Mãe?

Crónica de domingo, na Bird.

A nossa mãe é a melhor do mundo. Sei que sim, vejo pela minha. Jamais poderia imaginar-me descer de qualquer dimensão onde possa ter estado antes de regressar a este mundo, e vir ao mundo parido que não pela minha mãe. Ainda a tenho, a meu lado, quase lhe consigo ouvir ainda o bater das agulhas enquanto tricoteia mangas, botões e por fim casacos inteiros de bebé, ou escutar a chuva enquanto encosto a cabeça ao seu colo, ou as noites a arrefecer depois das quentes tardes de verão enquanto sentados nos degraus ainda quentes a olhar para o céu, para as estrelas, e conversar como gente grande, eu, sempre pequeno a teu lado, sobre tudo e sobre nada, de onde vimos, para onde vamos. Ainda hoje existem as mesmas estrelas e quando olho para elas, embora nem sempre estejas a meu lado, trago comigo a certeza cósmica de nunca te perder, de me saber teu nesta jornada, para voltarmos a ser um dia estrelas num aglomerado qualquer universal onde eu, filho, e tu, mãe, possamos voltar a ser a ausência da saudade.
A nossa mãe é a melhor do mundo. Ouço afirmar. Vejo putos lutarem entre si, envoltos em poeira levantada no recreio da escola, enquanto se rebolam e tentam agredir, de forma a não magoar, porque criança bate sem bater, porque um disse que a sua mãe era melhor que a do outro. Já graúdos, insulto como filho da puta é visto como uma ofensa ao olimpo, resulta invariavelmente em agressões de adulto, onde se bate para bater.
Toda a mãe é a melhor mãe do mundo. Ouço-as dançar nos olhos de quem as já não tem cá. Nas palavras “a minha mãezinha, deus a tenha”, no arrastado da voz que se faz embargada pela saudade.
Toda a mãe é a melhor mãe do mundo. Com certeza.

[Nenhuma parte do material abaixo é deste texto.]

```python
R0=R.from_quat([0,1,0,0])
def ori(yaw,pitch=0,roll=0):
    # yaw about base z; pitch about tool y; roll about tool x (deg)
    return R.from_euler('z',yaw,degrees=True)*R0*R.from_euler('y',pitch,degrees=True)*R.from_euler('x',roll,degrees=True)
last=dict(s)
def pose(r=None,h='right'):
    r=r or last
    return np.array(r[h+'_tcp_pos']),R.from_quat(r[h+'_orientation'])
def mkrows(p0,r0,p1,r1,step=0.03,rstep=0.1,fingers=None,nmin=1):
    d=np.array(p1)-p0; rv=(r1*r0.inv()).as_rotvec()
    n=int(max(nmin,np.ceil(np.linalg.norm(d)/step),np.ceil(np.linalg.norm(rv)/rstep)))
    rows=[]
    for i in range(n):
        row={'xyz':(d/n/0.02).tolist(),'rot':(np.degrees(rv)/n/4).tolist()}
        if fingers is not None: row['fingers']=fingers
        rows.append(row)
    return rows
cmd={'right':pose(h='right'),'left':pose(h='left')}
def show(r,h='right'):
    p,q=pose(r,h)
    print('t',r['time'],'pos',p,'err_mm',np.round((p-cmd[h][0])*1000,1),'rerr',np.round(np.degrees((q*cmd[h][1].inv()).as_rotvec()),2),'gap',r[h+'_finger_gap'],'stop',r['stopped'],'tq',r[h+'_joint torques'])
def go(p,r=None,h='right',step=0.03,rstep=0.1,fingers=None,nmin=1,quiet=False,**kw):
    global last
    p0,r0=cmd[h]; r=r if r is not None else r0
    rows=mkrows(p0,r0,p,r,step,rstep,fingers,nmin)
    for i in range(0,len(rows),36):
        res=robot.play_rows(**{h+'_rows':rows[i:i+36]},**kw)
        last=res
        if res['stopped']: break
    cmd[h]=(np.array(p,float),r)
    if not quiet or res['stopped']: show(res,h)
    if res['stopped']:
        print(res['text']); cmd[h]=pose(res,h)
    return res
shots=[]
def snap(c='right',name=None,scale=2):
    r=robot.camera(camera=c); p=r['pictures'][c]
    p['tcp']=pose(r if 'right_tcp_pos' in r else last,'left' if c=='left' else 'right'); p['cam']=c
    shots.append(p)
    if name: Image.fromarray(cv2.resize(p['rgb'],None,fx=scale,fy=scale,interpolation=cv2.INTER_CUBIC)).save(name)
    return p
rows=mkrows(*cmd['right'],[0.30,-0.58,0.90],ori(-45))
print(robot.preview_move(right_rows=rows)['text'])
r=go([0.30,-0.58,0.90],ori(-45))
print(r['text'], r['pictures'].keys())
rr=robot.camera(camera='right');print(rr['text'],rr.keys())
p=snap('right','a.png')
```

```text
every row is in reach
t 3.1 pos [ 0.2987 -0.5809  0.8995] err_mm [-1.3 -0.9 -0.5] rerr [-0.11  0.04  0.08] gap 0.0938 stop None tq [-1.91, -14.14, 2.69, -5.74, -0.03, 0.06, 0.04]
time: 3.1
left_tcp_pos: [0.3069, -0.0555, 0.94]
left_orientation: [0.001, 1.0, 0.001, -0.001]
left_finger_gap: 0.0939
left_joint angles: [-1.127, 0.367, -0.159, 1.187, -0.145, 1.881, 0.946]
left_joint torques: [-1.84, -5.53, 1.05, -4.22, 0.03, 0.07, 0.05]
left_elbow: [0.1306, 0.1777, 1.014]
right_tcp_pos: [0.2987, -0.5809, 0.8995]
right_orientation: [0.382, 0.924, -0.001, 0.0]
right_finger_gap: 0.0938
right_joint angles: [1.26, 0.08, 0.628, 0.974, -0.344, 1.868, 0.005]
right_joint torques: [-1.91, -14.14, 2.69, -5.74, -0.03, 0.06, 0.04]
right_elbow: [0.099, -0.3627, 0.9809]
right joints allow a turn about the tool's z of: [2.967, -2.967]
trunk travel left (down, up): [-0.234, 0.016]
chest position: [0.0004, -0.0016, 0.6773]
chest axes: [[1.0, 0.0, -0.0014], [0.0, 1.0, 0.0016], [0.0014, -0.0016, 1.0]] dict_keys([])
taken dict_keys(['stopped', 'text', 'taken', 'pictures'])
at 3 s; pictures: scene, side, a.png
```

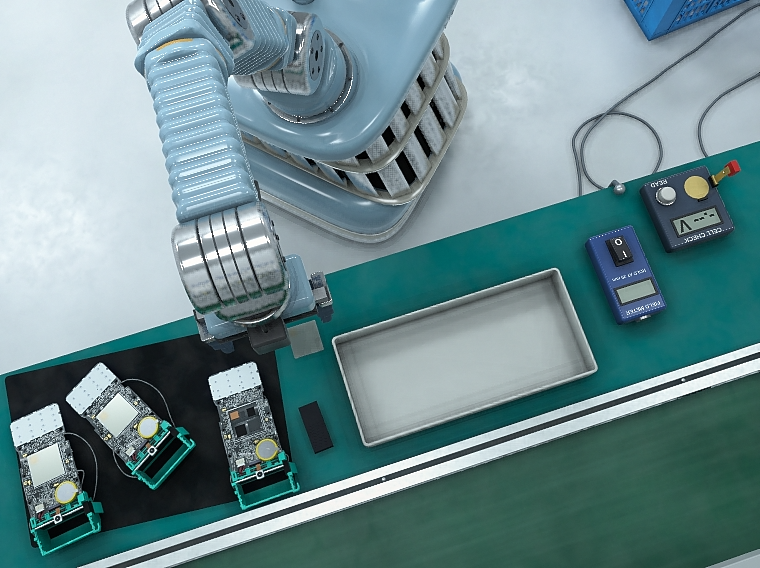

Toda a mãe tem o condão de nos desprender do nosso ego e nos remeter para a imagem de alguém que com todas as forças arrancou da terra para dar de comer, galgou quilómetros para ir à reunião com a senhora professora, sofreu e gritou para que entre pernas nascesse um ser e no cansaço da paridez encontra forças no abraço ao bebé ainda sujo, toda a mãe é frase sem pontuação, lida e relida para se encontrar os mais variados sentidos à frase, vai-se fazendo de criança mulher crescendo enquanto no seu interior crescer quem nasça ao mês nove, ou antes, ou ainda antes de nascer para as mães de filhos cujas estrelas se fizeram de sóis a esmaecer, assim, sem respiração, mãe é caminho de casa à escola, de alforge e nós de sacola, com a comida no tacho e o tacho no jornal, “limpa a boca”, mãe sabe a sortido e à riqueza de à falta de melhor nos dar o que de mais rico o mundo tem, o abraço de mãe.
Mãe não tem ponto final, continua numa cornucópia, num desarranjo de domingo enquanto passa a roupa a ferro, na ida ao campo e no regresso de feno à cabeça, mãe é o tudo, mãe é o nada, mãe é passar-nos o cabelo a pente fino e a espremer pobres piolhos, também eles mães, com as pontas das unhas, mãe é enrolar o cabelo espreitar o espelho por entre mudas de fralda, é cansar-se de cansaço e ainda assim descansar entre lavas de louça, mudas de roupa, urdir dedos entre faldas sem uma espetadela sequer permitir ao alfinete.
Mãe, mãe é segurar um filho ao colo que arde de febre, na esperança do ardor se colar ao corpo e deixar o filho em paz, é seguir já adulto homem sem nunca deixar de o ver rapaz, é sentir mil vezes o ralhete em forma de palmada no seu próprio corpo, é permitir-se ao abandono de ser para cultivar sem terra um outro dia a nascer, mãe, mãe, mãe, é gastar a vida em anos e os anos de dias talhados sem quaisquer resguardos para olhar no final de duas décadas e ver pelas costas todas as noites, alguns açoites, seguir caminho sem soltar um ai quem de nada ao mundo vem e dele homem sai.
Mãe é o silêncio de um homem só.

Mãe,
chamo-te,
quem me teve e quem me tem,
ser do mundo e ter-te,
ser eu
e, sem ti, ser ninguém...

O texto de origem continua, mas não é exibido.